I can see why it’s difficult, I think. If you feel “wrong” as your natal/assigned sex and not “wrong” as the other one, then being seen as the other one is probably an important part of feeling not “wrong.” But as the demands for validation keep ratcheting upward, they get harder to meet.
That would be like giving Donald the title because he inwardly feels he IS the President?
Echoes of Paul Simon’s Loves me like a rock.
I commented in a previous post that someone I know has fallen into this mindset–he (presumably? not sure) (formerly reasonably satisfied with ‘she’) flipped out because someone called them ‘love’ and that was ‘misgendering’. I just heard a (cis) man called ‘love’ today; it’s a pretty normal address for both genders if you’re in the part of the country where people say it.
It just misses the entire point that gender is externally imposed in the first place. People feel bad about their gender because it’s a no-win game that everybody gets forced into playing, not because there’s something fundamentally different about them deep at the core of their being. Trans-women don’t feel bad because their “femininity isn’t validated,” they feel bad because society tells them that they have to change their name and body and identity if they want to enjoy “feminine” things.
Wipe away all that nonsense about internally-derived femininity and you’re left with “love yourself no matter what other people say.” Great advice, but it’s like this is just an attempt to dress up kindergarten-level ideas in college-level language.
@5: Not sure of this, but isn’t “love” generally used by straight men only to women (not sure about children)?

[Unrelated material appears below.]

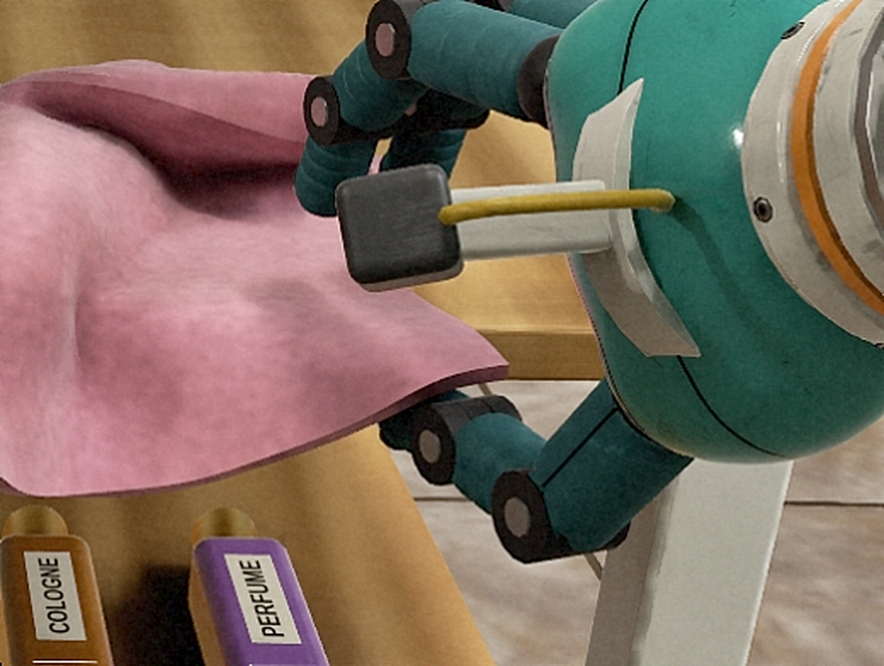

If so, then the person in question took offense because of their perception of the other person’s gender and orientation?

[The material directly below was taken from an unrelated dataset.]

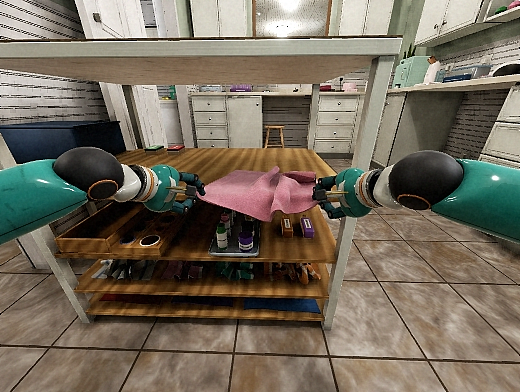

Latverian Diplomat – no, I don’t think so. My husband gets called “love” by waitresses (possibly searching for a better tip?). I never get called love by anyone, and I am a straight woman. Not sure why; maybe it’s my forbidding demeanor? The fact that I still have blood around my mouth from my latest kill?
/s
‘…how the world relates to you has nothing to do with your [color]. [Race] comes from within, not from without.’

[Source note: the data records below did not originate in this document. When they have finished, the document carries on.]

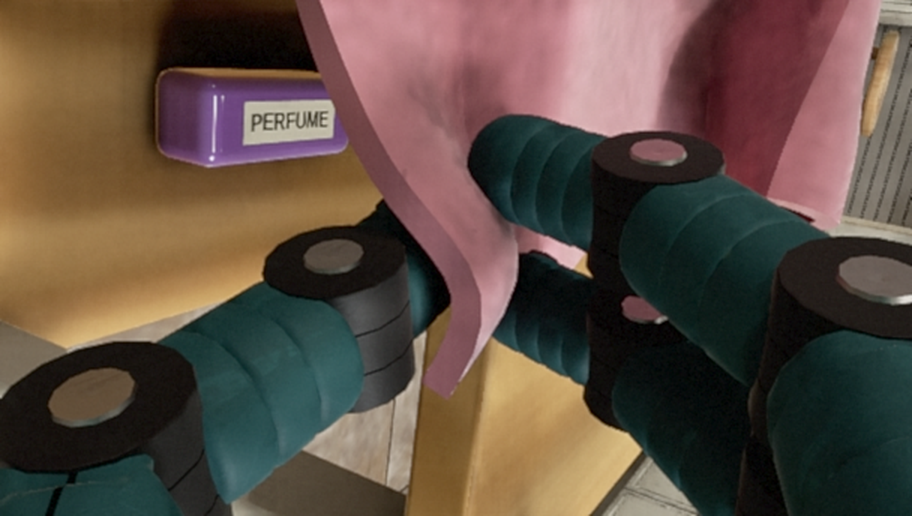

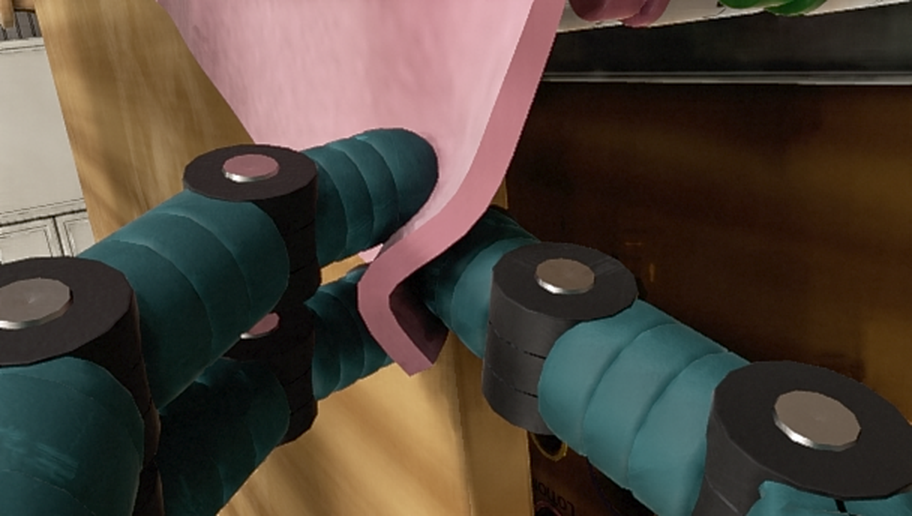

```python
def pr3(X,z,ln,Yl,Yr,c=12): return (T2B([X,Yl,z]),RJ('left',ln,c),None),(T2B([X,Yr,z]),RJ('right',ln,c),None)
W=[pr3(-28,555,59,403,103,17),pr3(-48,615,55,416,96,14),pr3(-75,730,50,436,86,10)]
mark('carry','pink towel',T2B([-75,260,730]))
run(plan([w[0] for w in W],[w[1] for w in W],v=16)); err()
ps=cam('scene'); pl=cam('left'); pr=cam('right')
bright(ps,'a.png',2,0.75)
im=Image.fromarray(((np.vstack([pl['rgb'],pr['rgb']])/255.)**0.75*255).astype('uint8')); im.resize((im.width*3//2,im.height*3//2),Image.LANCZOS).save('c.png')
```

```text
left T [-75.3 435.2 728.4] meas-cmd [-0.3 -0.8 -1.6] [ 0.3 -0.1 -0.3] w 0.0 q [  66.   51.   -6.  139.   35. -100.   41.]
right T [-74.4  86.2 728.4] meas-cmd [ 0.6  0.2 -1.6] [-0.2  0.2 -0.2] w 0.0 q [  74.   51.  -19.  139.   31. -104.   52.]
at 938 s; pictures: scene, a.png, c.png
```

So that cross burning on your lawn is really just your Invisible, Innate….?
I agree, but I think the real solution is to address the error in thinking that happens before we get to this point. It’s very simple, and it’s so simple people have a hard time believing it. So much fraught conversation has happened that most people assume that there must be a “there” there.
What people need to understand is that they’re talking about personality. Not “gender.” There is no such thing as “various genders.” There is no such thing as “non-binary-gender.” There is no such thing as “a gender that is difficult to discern.” There are only two genders that have any operational meaning in this world. And they’re a hierarchy.
What does vary infinitely is personality. The entire point of feminist analysis was to wake us up to the fact that “gender” is foisted on us by artificially associating personality traits with the body’s physical sex.
This, so much this:
@8: Sorry, I was unclear. I meant that as used by straight men, they only say “love” to women.
I didn’t mean that women or gay men never say it to both men and women (I suspect they do).
If so, the only reason to feel “misgendered” by being called “love” is if it’s a (presumed) straight cis-man to a transman.
Meanwhile in Canada, provincial courts are gender-policing 4-year-old’s clothing choices: http://www.cbc.ca/news/canada/calgary/medicine-hat-judges-ordered-4-year-old-not-to-wear-girls-clothes-in-public-1.3816829
How does a 4 year old even understand the “gender” of an item of clothing except based on arbitrary societal norms?
#6 ZugTheMegasaurus
From the article that inspired the comment that inspired the response that inspired the OP.
Are you sure you’ve got the foggiest idea why “trans-women” feel bad?
What a fatuous question. It’s not as if that one sentence is typical of the discourse around trans women.